Cannibalism stories ask us to wrestle with thorny questions about what it means to eat the things we eat, or what it means to unmake something just like us in service of ourselves. It is a subject impossible to untangle from our human desire to consume, or the vulnerabilities that make us easy to be consumed. In her essay on cannibalism as metaphor for capitalism and feminism, Chelsea G. Summers—author of her own brilliant cannibal novel, A Certain Hunger—writes on the way the idea has infected our very language: “We don’t just win; we devour. We don’t just vanquish; we roast our rivals, and we eat them for breakfast. We go to bars described as meat markets in search of a piece of ass, and if we find a lover, we nibble, we ravish, we swallow them whole.” Cannibalism is a way of framing the capitalistic impulse to conquer; how the upper hand, so to speak, always goes straight to the mouth.
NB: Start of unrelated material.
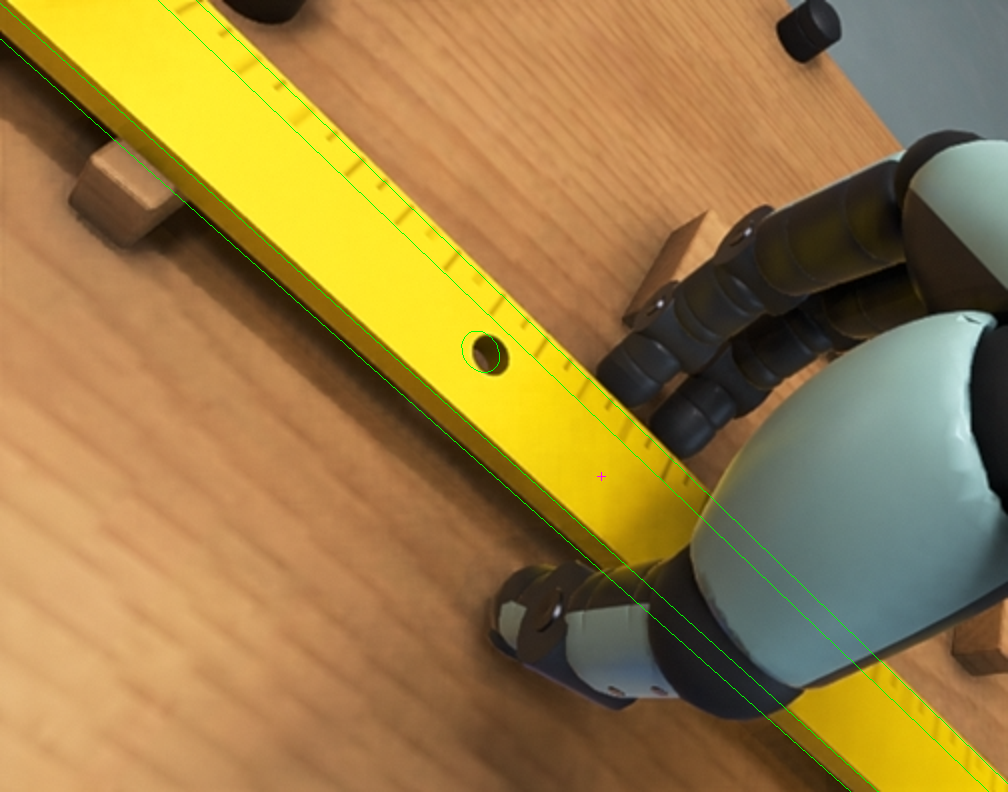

In this mode, fictional cannibalism can be campy, even comical, as it demonstrates how we are daily humiliated by the ridiculous rituals and demands of modern life. In Santa Clarita Diet, a suburban wife, mother, and real estate agent becomes a zombie who craves her neighbors’ flesh, and her family just has to matter-of-factly deal with the accompanying drama. Reader, the way I laughed during every gruesome episode! And Fresh starts out as a romance, with a meet-cute between the victim and her kidnapper in a grocery produce aisle; ultimately a satire of the nightmare of dating.
But I am especially unsettled by the second kind of narrative, appearing in shows like The Last of Us and Yellowjackets: stories of desperation and survival, the breaching of an unthinkable taboo in the face of certain death. This reflects the most real-world examples of cannibalism, the ones closest to home. Think of the Uruguayan rugby team who survived in the Andes for two months in 1972 by eating their dead and comparing it to holy communion. Or the Donner Party. There are some subtleties here, in fiction and nonfiction alike—is it equally bad to kill a person to eat them as to eat someone who has already died of other causes?—but sometimes the distinction is irrelevant. Those who eat their kind become necessarily inhuman. Consider the fact that The Last of Us’ villainous cannibal preacher is also a pedophile. Or the Wendigo, a monster from real-life Indigenous tradition that—in some of those traditions—is created when a human being consumes human flesh.
Here, the genre is often stripped of its camp. Viewers find themselves wandering down a different avenue of horror—one that may feel particularly recognizable at the wake of a pandemic and the brink of a recession, amid today’s social, political, and environmental anxieties and inequities, when life already feels unbearably precarious for so many of us. It’s horror that demands answers about what we are, at the edge of things. Horror that asks a question that might be haunting you, in this current apocalyptic moment: What—or who—are you willing to consume in order to survive?